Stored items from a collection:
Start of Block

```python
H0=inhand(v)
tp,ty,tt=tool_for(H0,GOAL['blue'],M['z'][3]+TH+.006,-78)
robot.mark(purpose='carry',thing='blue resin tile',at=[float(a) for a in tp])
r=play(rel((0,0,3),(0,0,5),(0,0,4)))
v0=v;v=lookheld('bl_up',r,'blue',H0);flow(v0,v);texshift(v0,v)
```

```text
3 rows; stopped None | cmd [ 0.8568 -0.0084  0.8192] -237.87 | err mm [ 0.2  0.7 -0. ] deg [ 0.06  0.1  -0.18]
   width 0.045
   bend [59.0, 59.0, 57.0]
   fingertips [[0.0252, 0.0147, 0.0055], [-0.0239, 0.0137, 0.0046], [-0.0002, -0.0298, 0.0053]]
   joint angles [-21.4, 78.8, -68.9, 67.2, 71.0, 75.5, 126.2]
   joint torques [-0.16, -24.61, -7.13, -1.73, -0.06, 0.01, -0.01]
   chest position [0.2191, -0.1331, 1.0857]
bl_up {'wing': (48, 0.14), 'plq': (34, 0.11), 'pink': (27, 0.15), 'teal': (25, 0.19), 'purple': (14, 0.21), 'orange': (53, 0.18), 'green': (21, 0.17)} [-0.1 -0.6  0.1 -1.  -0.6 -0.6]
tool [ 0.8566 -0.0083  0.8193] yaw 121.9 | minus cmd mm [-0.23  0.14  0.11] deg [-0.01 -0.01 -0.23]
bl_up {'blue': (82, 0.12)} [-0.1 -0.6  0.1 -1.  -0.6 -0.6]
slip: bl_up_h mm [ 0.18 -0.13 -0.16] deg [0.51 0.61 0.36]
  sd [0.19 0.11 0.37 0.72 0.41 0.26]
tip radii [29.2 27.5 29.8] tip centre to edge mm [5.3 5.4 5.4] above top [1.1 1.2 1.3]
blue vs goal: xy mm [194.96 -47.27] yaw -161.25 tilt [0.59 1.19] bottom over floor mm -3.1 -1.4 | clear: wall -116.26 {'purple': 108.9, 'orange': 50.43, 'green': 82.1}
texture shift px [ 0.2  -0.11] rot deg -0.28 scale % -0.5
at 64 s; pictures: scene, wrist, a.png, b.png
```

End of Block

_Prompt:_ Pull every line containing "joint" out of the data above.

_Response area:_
   joint angles [-21.4, 78.8, -68.9, 67.2, 71.0, 75.5, 126.2]
   joint torques [-0.16, -24.61, -7.13, -1.73, -0.06, 0.01, -0.01]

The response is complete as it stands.